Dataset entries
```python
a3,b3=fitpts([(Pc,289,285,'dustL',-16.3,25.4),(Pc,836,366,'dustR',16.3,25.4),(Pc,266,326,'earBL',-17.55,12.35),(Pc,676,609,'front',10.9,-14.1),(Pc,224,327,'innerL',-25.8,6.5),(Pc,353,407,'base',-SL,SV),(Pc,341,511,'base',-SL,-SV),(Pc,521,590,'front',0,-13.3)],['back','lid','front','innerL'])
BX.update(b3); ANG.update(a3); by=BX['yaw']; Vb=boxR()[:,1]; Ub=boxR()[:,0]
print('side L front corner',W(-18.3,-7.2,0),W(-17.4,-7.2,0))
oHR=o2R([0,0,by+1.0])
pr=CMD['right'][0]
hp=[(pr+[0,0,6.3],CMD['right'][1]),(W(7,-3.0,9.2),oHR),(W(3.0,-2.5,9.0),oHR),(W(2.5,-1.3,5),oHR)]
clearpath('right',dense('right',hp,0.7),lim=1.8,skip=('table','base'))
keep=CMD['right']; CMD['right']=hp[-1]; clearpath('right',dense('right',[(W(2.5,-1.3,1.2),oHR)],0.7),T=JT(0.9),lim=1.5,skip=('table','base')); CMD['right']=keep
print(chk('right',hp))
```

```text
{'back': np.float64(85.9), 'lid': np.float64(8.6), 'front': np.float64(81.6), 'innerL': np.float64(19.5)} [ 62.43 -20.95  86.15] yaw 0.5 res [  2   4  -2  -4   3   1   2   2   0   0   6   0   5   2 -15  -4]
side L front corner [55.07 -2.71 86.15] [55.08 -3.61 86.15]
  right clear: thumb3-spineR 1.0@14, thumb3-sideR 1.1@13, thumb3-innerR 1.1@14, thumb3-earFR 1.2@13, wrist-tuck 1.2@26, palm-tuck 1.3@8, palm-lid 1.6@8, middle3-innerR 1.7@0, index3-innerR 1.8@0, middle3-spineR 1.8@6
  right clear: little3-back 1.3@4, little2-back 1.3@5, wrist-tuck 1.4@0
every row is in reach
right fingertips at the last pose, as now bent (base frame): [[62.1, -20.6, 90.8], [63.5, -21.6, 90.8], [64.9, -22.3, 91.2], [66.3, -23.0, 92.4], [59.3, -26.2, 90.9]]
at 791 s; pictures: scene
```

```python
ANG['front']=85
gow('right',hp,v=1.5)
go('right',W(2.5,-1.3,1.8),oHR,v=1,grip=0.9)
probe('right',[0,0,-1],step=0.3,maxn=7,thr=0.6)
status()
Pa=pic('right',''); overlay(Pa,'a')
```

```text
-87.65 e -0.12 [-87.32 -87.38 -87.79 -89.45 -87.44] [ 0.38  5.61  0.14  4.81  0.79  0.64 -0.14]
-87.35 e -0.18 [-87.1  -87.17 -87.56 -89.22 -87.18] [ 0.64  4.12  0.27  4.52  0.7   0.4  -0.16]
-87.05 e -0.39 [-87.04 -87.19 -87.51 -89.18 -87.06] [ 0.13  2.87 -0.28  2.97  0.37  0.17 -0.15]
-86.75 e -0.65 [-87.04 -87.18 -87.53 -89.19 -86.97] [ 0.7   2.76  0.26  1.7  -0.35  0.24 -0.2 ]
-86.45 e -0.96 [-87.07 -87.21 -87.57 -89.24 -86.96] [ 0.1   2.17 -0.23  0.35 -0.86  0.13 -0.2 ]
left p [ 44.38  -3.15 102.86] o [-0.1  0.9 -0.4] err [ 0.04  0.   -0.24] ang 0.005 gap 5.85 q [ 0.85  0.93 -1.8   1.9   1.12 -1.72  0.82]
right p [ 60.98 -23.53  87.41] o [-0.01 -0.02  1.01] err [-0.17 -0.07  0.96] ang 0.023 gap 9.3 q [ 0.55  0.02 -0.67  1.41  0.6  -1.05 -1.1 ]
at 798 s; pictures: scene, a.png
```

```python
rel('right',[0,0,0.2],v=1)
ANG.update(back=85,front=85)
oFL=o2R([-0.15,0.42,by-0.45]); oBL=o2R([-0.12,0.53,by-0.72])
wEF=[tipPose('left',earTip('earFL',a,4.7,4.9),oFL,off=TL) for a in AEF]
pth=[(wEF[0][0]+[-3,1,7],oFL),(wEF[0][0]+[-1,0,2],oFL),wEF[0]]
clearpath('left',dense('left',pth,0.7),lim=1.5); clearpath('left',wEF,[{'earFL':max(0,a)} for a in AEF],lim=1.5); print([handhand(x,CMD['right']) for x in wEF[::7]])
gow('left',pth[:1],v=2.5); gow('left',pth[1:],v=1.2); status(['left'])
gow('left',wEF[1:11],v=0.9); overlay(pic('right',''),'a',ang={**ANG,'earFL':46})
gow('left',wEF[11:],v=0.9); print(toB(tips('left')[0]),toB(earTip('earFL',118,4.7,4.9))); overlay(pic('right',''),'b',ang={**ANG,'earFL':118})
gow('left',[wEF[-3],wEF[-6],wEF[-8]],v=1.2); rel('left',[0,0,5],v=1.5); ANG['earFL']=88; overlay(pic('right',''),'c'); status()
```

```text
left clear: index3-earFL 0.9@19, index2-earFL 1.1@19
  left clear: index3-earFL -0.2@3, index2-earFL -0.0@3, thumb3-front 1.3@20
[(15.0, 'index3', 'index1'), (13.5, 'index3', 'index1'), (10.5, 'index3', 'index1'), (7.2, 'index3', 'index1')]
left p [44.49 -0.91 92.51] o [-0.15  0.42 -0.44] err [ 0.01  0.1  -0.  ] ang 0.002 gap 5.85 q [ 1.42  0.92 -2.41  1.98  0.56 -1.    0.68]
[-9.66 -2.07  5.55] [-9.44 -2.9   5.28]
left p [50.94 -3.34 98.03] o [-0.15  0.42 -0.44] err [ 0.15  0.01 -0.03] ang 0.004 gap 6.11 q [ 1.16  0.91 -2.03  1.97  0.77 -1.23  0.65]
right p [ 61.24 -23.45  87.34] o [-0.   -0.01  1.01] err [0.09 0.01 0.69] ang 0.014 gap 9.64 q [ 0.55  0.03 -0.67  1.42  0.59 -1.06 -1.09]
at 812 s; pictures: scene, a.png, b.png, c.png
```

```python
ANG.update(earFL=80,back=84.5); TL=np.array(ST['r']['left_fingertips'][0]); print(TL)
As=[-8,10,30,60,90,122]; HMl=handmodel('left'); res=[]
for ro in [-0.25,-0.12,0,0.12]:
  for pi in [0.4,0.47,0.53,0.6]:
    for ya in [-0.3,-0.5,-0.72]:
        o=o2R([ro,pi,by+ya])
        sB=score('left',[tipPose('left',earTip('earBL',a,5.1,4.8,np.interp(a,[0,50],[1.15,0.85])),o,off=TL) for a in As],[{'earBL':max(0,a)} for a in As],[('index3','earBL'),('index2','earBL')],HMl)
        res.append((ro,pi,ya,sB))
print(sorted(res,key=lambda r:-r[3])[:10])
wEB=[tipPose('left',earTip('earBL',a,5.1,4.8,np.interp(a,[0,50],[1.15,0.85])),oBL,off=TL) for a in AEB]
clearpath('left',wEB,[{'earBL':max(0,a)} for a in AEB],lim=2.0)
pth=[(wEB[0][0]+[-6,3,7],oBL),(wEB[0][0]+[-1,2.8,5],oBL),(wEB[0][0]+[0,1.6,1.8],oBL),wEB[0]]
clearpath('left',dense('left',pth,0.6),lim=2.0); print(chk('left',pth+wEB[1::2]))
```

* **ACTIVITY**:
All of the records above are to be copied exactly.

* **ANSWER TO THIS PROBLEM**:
```python
a3,b3=fitpts([(Pc,289,285,'dustL',-16.3,25.4),(Pc,836,366,'dustR',16.3,25.4),(Pc,266,326,'earBL',-17.55,12.35),(Pc,676,609,'front',10.9,-14.1),(Pc,224,327,'innerL',-25.8,6.5),(Pc,353,407,'base',-SL,SV),(Pc,341,511,'base',-SL,-SV),(Pc,521,590,'front',0,-13.3)],['back','lid','front','innerL'])
BX.update(b3); ANG.update(a3); by=BX['yaw']; Vb=boxR()[:,1]; Ub=boxR()[:,0]
print('side L front corner',W(-18.3,-7.2,0),W(-17.4,-7.2,0))
oHR=o2R([0,0,by+1.0])
pr=CMD['right'][0]
hp=[(pr+[0,0,6.3],CMD['right'][1]),(W(7,-3.0,9.2),oHR),(W(3.0,-2.5,9.0),oHR),(W(2.5,-1.3,5),oHR)]
clearpath('right',dense('right',hp,0.7),lim=1.8,skip=('table','base'))
keep=CMD['right']; CMD['right']=hp[-1]; clearpath('right',dense('right',[(W(2.5,-1.3,1.2),oHR)],0.7),T=JT(0.9),lim=1.5,skip=('table','base')); CMD['right']=keep
print(chk('right',hp))
```

```text
{'back': np.float64(85.9), 'lid': np.float64(8.6), 'front': np.float64(81.6), 'innerL': np.float64(19.5)} [ 62.43 -20.95  86.15] yaw 0.5 res [  2   4  -2  -4   3   1   2   2   0   0   6   0   5   2 -15  -4]
side L front corner [55.07 -2.71 86.15] [55.08 -3.61 86.15]
  right clear: thumb3-spineR 1.0@14, thumb3-sideR 1.1@13, thumb3-innerR 1.1@14, thumb3-earFR 1.2@13, wrist-tuck 1.2@26, palm-tuck 1.3@8, palm-lid 1.6@8, middle3-innerR 1.7@0, index3-innerR 1.8@0, middle3-spineR 1.8@6
  right clear: little3-back 1.3@4, little2-back 1.3@5, wrist-tuck 1.4@0
every row is in reach
right fingertips at the last pose, as now bent (base frame): [[62.1, -20.6, 90.8], [63.5, -21.6, 90.8], [64.9, -22.3, 91.2], [66.3, -23.0, 92.4], [59.3, -26.2, 90.9]]
at 791 s; pictures: scene
```

```python
ANG['front']=85
gow('right',hp,v=1.5)
go('right',W(2.5,-1.3,1.8),oHR,v=1,grip=0.9)
probe('right',[0,0,-1],step=0.3,maxn=7,thr=0.6)
status()
Pa=pic('right',''); overlay(Pa,'a')
```

```text
-87.65 e -0.12 [-87.32 -87.38 -87.79 -89.45 -87.44] [ 0.38  5.61  0.14  4.81  0.79  0.64 -0.14]
-87.35 e -0.18 [-87.1  -87.17 -87.56 -89.22 -87.18] [ 0.64  4.12  0.27  4.52  0.7   0.4  -0.16]
-87.05 e -0.39 [-87.04 -87.19 -87.51 -89.18 -87.06] [ 0.13  2.87 -0.28  2.97  0.37  0.17 -0.15]
-86.75 e -0.65 [-87.04 -87.18 -87.53 -89.19 -86.97] [ 0.7   2.76  0.26  1.7  -0.35  0.24 -0.2 ]
-86.45 e -0.96 [-87.07 -87.21 -87.57 -89.24 -86.96] [ 0.1   2.17 -0.23  0.35 -0.86  0.13 -0.2 ]
left p [ 44.38  -3.15 102.86] o [-0.1  0.9 -0.4] err [ 0.04  0.   -0.24] ang 0.005 gap 5.85 q [ 0.85  0.93 -1.8   1.9   1.12 -1.72  0.82]
right p [ 60.98 -23.53  87.41] o [-0.01 -0.02  1.01] err [-0.17 -0.07  0.96] ang 0.023 gap 9.3 q [ 0.55  0.02 -0.67  1.41  0.6  -1.05 -1.1 ]
at 798 s; pictures: scene, a.png
```

```python
rel('right',[0,0,0.2],v=1)
ANG.update(back=85,front=85)
oFL=o2R([-0.15,0.42,by-0.45]); oBL=o2R([-0.12,0.53,by-0.72])
wEF=[tipPose('left',earTip('earFL',a,4.7,4.9),oFL,off=TL) for a in AEF]
pth=[(wEF[0][0]+[-3,1,7],oFL),(wEF[0][0]+[-1,0,2],oFL),wEF[0]]
clearpath('left',dense('left',pth,0.7),lim=1.5); clearpath('left',wEF,[{'earFL':max(0,a)} for a in AEF],lim=1.5); print([handhand(x,CMD['right']) for x in wEF[::7]])
gow('left',pth[:1],v=2.5); gow('left',pth[1:],v=1.2); status(['left'])
gow('left',wEF[1:11],v=0.9); overlay(pic('right',''),'a',ang={**ANG,'earFL':46})
gow('left',wEF[11:],v=0.9); print(toB(tips('left')[0]),toB(earTip('earFL',118,4.7,4.9))); overlay(pic('right',''),'b',ang={**ANG,'earFL':118})
gow('left',[wEF[-3],wEF[-6],wEF[-8]],v=1.2); rel('left',[0,0,5],v=1.5); ANG['earFL']=88; overlay(pic('right',''),'c'); status()
```

```text
left clear: index3-earFL 0.9@19, index2-earFL 1.1@19
  left clear: index3-earFL -0.2@3, index2-earFL -0.0@3, thumb3-front 1.3@20
[(15.0, 'index3', 'index1'), (13.5, 'index3', 'index1'), (10.5, 'index3', 'index1'), (7.2, 'index3', 'index1')]
left p [44.49 -0.91 92.51] o [-0.15  0.42 -0.44] err [ 0.01  0.1  -0.  ] ang 0.002 gap 5.85 q [ 1.42  0.92 -2.41  1.98  0.56 -1.    0.68]
[-9.66 -2.07  5.55] [-9.44 -2.9   5.28]
left p [50.94 -3.34 98.03] o [-0.15  0.42 -0.44] err [ 0.15  0.01 -0.03] ang 0.004 gap 6.11 q [ 1.16  0.91 -2.03  1.97  0.77 -1.23  0.65]
right p [ 61.24 -23.45  87.34] o [-0.   -0.01  1.01] err [0.09 0.01 0.69] ang 0.014 gap 9.64 q [ 0.55  0.03 -0.67  1.42  0.59 -1.06 -1.09]
at 812 s; pictures: scene, a.png, b.png, c.png
```

```python
ANG.update(earFL=80,back=84.5); TL=np.array(ST['r']['left_fingertips'][0]); print(TL)
As=[-8,10,30,60,90,122]; HMl=handmodel('left'); res=[]
for ro in [-0.25,-0.12,0,0.12]:
  for pi in [0.4,0.47,0.53,0.6]:
    for ya in [-0.3,-0.5,-0.72]:
        o=o2R([ro,pi,by+ya])
        sB=score('left',[tipPose('left',earTip('earBL',a,5.1,4.8,np.interp(a,[0,50],[1.15,0.85])),o,off=TL) for a in As],[{'earBL':max(0,a)} for a in As],[('index3','earBL'),('index2','earBL')],HMl)
        res.append((ro,pi,ya,sB))
print(sorted(res,key=lambda r:-r[3])[:10])
wEB=[tipPose('left',earTip('earBL',a,5.1,4.8,np.interp(a,[0,50],[1.15,0.85])),oBL,off=TL) for a in AEB]
clearpath('left',wEB,[{'earBL':max(0,a)} for a in AEB],lim=2.0)
pth=[(wEB[0][0]+[-6,3,7],oBL),(wEB[0][0]+[-1,2.8,5],oBL),(wEB[0][0]+[0,1.6,1.8],oBL),wEB[0]]
clearpath('left',dense('left',pth,0.6),lim=2.0); print(chk('left',pth+wEB[1::2]))
```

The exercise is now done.